Лесков Николай Семенович

Обман

Смоковница отметает пупы

своя от ветра велика.

Анк. VI, 13

ГЛАВА ПЕРВАЯ

Под самое Рождество мы ехали на юг и, сидя в вагоне, рассуждали о тех современных вопросах, которые дают много материала для разговора и в то же время требуют скорого решения. Говорили о слабости русских характеров, о недостатке твёрдости в некоторых органах власти, о классицизме и о евреях. Более всего прилагали забот к тому, чтобы усилить власть и вывести в расход евреев, если невозможно их исправить и довести, по крайней мере, хотя до известной высоты нашего собственного нравственного уровня. Дело, однако, выходило не радостно: никто из нас не видал никаких средств распорядиться властию, или достигнуть того, чтобы все, рождённые в еврействе, опять вошли в утробы и снова родились совсем с иными натурами.

- А в самой вещи, - как это сделать?

- Да никак не сделаешь.

И мы безотрадно поникли головами.

Компания у нас была хорошая, - люди скромные и несомненно основательные.

Самым замечательным лицом в числе пассажиров, по всей справедливости, надо было считать одного отставного военного. Это был старик атлетического сложения. Чин его был неизвестен, потому что из всей боевой амуниции у него уцелела одна фуражка, а всё прочее было заменено вещами статского издания. Старик был беловолос, как Нестор, и крепок мышцами, как Сампсон, которого ещё не остригла Далила. В крупных чертах его смуглого лица преобладало твёрдое и определительное выражение и решимость. Без всякого сомнения это был характер положительный и притом - убеждённый практик. Такие люди не вздор в наше время, да и ни в какое иное время они не бывают вздором.

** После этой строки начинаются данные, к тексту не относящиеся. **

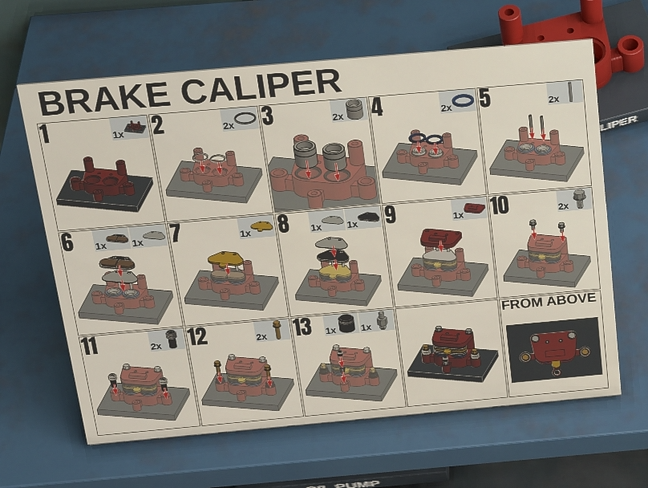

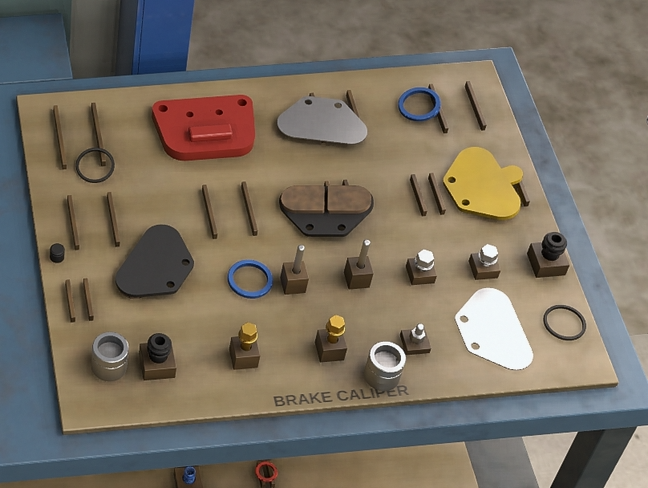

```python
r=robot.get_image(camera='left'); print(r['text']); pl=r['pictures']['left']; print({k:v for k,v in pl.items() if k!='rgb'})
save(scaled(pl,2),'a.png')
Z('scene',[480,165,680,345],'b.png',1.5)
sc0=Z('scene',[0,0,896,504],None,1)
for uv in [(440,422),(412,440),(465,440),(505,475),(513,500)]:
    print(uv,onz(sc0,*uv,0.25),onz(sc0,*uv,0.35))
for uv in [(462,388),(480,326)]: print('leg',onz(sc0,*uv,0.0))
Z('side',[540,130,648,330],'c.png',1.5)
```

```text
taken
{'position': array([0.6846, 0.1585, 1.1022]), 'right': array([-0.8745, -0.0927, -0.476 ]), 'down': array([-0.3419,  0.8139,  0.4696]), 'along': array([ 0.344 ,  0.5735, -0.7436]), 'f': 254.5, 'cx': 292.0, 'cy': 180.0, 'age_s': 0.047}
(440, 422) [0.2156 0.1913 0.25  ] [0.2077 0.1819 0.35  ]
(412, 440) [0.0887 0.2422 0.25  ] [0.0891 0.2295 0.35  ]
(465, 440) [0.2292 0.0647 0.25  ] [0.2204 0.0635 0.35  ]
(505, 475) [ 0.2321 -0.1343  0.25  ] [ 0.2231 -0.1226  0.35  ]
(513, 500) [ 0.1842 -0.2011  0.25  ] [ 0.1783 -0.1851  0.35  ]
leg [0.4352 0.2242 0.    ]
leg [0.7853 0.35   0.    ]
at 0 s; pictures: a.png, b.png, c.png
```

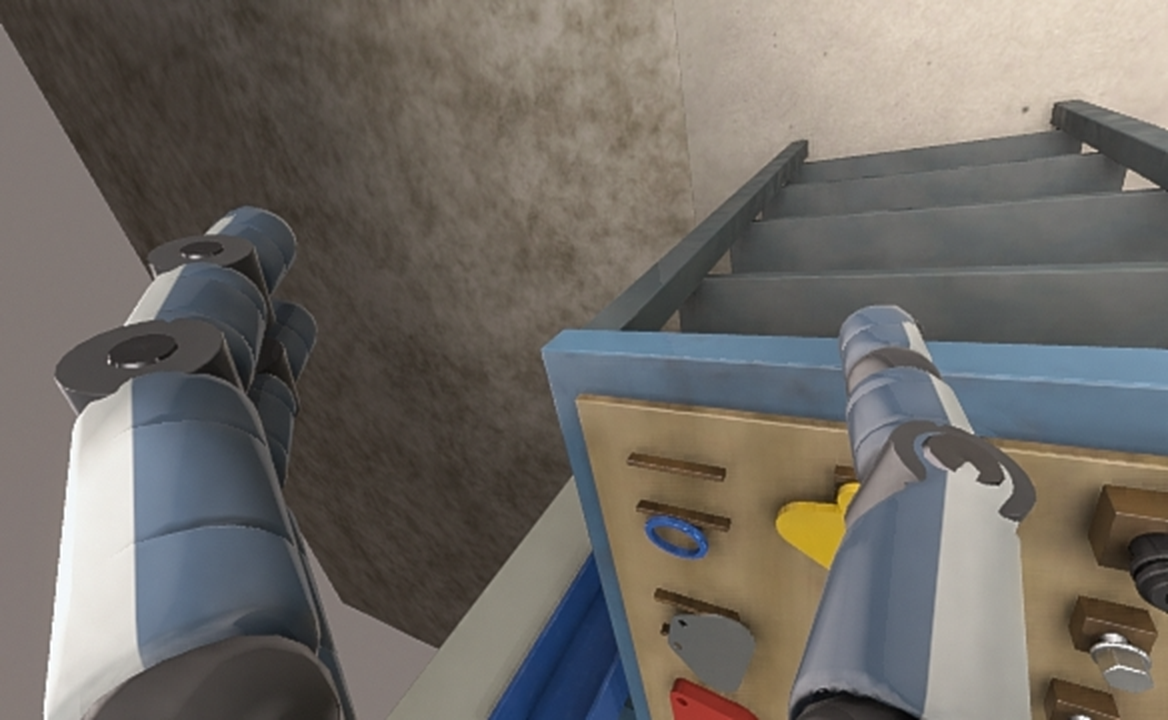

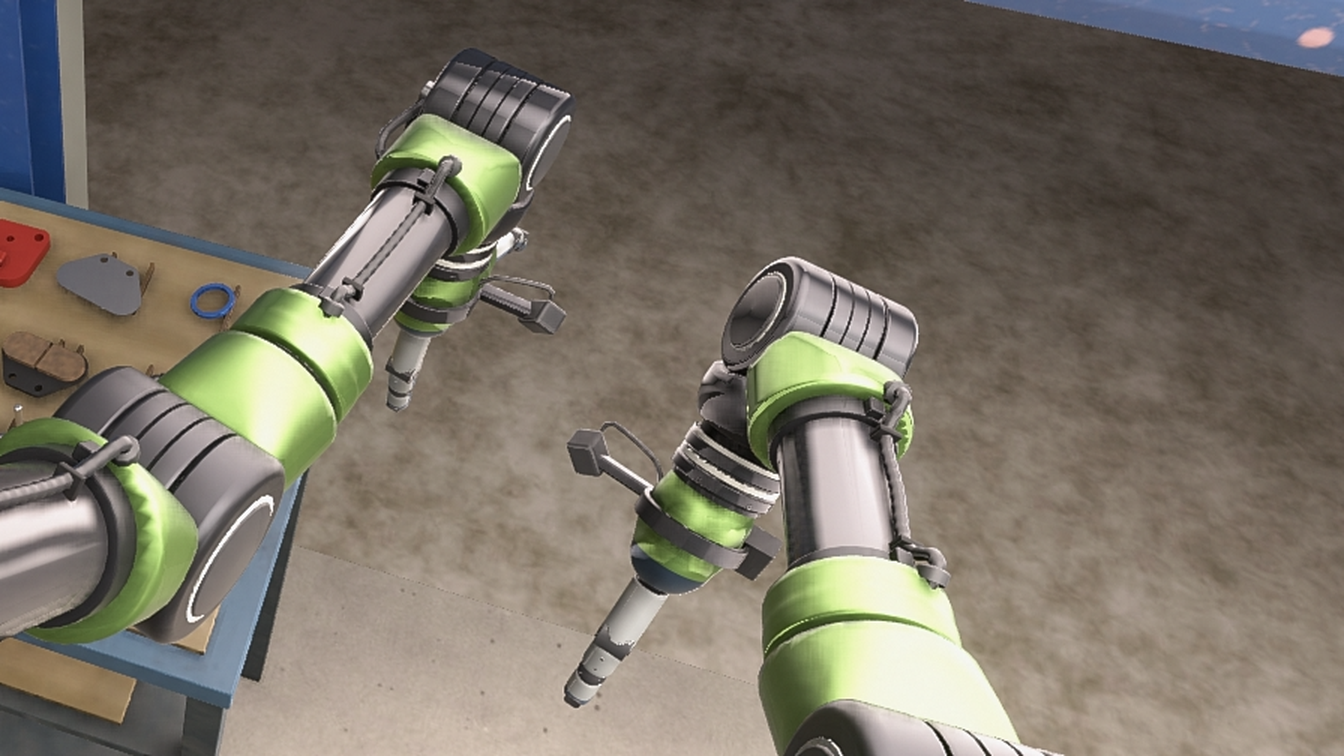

Старец всё делал умно, отчётливо и с соображением; он вошёл в вагон раньше всех других и потому выбрал себе наилучшее место, к которому искусно присоединил ещё два соседние места и твёрдо удержал их за собою посредством мастерской, очевидно заранее обдуманной, раскладки своих дорожных вещей. Он имел при себе целые три подушки очень больших размеров. Эти подушки сами по себе уже составляли добрый багаж на одно лицо, но они были так хорошо гарнированы, как будто каждая из них принадлежала отдельному пассажиру: одна из подушек была в синем кубовом ситце с жёлтыми незабудками, - такие чаще всего бывают у путников из сельского духовенства; другая - в красном кумаче, что в большом употреблении по купечеству, а третья - в толстом полосатом тике - это уже настоящая штабс-капитанская. Пассажир, очевидно, не искал ансамбля, а искал чего-то более существенного, - именно приспособительности к другим гораздо более серьёзным и существенным целям.

Три разношёрстные подушки могли кого угодно ввести в обман, что занятые ими места принадлежат трём разным лицам, а предусмотрительному путешественнику этого только и требовалось.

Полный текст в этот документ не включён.